Self-Studies/Task Force Proposals

2018 was a year of self-reflection for the school district, as the year prompted multiple self-studies and inspection of the transportation system.

District Athletic Director Matt Memoli presented a plan at the board’s February 20 meeting to conduct a self-study of Newtown High School’s athletic program. Some discussions during school board budget deliberations focused on equitability in funding for sports programs and other extracurricular activities. Mr Memoli responded by preparing a plan for the self-study for the athletic program.

He presented the self-study at the board’s November 6 meeting. The presentation included recommendations prepared by the self-study committee to improve equity. The committee also proposed the creation of a hall of fame, having a history of Newtown athletics book created, and more.

NHS Principal Dr Kimberly Longobucco shared a presentation of a self-study of non-athletic NHS activities at a December 4 meeting. Dr Longobucco’s presentation focused on groups that have student fees.

Hawley Elementary School Principal Christopher Moretti shared a presentation from the school district’s Transportation Task Force at the Board of Education’s meeting on March 20. The presentation outlined issues with how the district’s two-tier bus system was configured and proposed changes to improve those issues. After multiple meetings, a motion to support the proposals failed at the board’s April 10 meeting. The board learned of new transportation proposals at its May 1 meeting when Dr Rodrigue shared alternative 2018-19 school morning procedures.
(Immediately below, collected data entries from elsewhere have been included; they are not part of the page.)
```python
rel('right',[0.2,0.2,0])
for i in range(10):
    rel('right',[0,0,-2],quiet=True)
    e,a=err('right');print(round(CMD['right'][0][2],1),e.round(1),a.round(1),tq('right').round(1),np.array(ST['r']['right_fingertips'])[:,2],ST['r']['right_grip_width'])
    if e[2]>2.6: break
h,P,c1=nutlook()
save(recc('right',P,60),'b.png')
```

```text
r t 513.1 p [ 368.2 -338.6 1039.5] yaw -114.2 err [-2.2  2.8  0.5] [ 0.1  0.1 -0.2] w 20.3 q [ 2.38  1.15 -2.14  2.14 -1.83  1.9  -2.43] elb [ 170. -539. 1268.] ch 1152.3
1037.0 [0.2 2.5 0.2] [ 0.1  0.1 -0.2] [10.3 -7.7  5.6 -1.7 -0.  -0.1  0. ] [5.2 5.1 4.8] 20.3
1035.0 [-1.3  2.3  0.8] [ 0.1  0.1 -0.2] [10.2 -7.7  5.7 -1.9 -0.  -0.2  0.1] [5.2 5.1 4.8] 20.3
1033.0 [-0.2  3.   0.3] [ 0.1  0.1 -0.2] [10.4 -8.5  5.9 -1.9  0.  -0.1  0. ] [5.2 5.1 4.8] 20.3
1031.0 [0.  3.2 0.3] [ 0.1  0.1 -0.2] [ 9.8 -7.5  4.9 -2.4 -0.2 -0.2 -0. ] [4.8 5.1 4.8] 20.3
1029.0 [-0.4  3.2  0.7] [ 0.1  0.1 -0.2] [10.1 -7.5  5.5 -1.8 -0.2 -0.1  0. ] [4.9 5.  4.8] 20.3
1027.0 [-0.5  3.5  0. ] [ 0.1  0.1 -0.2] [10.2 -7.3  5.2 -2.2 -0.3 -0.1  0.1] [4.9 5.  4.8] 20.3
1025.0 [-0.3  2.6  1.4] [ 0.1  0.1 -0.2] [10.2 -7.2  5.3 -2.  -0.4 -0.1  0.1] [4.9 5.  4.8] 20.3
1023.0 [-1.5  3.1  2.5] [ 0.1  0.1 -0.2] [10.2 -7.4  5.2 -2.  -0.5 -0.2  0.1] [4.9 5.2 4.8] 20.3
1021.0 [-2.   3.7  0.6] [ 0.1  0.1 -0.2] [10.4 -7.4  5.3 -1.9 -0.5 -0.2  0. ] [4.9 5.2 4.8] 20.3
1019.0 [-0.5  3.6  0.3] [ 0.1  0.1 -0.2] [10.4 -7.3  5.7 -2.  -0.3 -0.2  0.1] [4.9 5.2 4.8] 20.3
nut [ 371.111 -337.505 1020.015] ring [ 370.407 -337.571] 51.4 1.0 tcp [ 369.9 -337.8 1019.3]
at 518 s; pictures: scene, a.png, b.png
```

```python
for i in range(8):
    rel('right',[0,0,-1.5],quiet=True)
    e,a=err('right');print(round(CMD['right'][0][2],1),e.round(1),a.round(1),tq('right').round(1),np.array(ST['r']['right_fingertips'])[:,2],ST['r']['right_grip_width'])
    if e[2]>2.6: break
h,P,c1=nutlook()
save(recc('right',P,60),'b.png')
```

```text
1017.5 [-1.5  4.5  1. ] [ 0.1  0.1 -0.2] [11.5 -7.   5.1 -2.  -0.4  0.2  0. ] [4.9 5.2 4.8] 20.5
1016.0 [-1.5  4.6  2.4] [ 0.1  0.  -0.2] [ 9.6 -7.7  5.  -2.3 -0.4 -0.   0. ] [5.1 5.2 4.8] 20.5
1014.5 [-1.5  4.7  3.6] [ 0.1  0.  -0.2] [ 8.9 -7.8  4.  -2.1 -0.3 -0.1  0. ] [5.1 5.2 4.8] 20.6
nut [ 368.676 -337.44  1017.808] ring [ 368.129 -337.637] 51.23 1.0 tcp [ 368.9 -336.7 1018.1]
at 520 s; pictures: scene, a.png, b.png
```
Parents voiced concerns around practices and accommodations for special education students at the school board’s August 14 meeting. Those concerns prompted a district special education self-study, first presented by the superintendent at the board’s September 4 meeting.

“Our goal, specifically, is to identify areas that we can improve in the best interest of students and families, and I think that is integral to everything we do and why we are here this evening,” said Dr Rodrigue at the September 4 meeting.

The school board heard a report on special education practices and procedures from consultants at its meeting on December 18: The report recommended further district-level reviews of specific areas. Dr Rodrigue indicated she would work with the district’s administrative team to look into the report further and would present findings to the school board.

New Principals And Superintendent

The Board of Education voted unanimously during a special meeting on February 27 to name Dr Rodrigue as Newtown’s superintendent of schools. Dr Rodrigue had been serving as interim superintendent since the previous August, following the retirement of former Superintendent of Schools Dr Joseph V. Erardi, Jr.

“I know you have what it takes to be the leader that Newtown needs right now,” said board Vice Chair Rebekah Harriman-Stites, who oversaw the superintendent search committee.

Then, on April 10, the board unanimously hired then Sandy Hook Elementary School Assistant Principal Tim Napolitano to be the new principal of Head O’ Meadow Elementary School following the retirement of then school Principal Barbara Gasparine at the end of the 2017-18 school year. Ms Gasparine had announced her retirement in December of 2017.

The following month, the school board unanimously voted at its May 22 meeting to hire Dr Kimberly Longobucco as Newtown High School principal, starting July 1. Dr Longobucco had been serving as an assistant principal at NHS, which has three assistant principal positions.

The board voted at a special meeting on June 25 to hire Chris Siano of Milford to serve as an assistant principal at NHS, starting July 2.

2018 was full of more than the budget, self-studies, and worries about the weather. The Board of Education also held a number of celebrations at its meetings to highlight student and staff achievements. The many celebrations included highlighting NHS’s musical production of Les Miserables, honoring its 2017-18 Profiles in Professionalism awardees, applauding NHS’s Unified Theater program, and celebrating the Newtown Public Schools 2018-19 Paraeducator of the Year and its 2018-19 Teacher of the Year.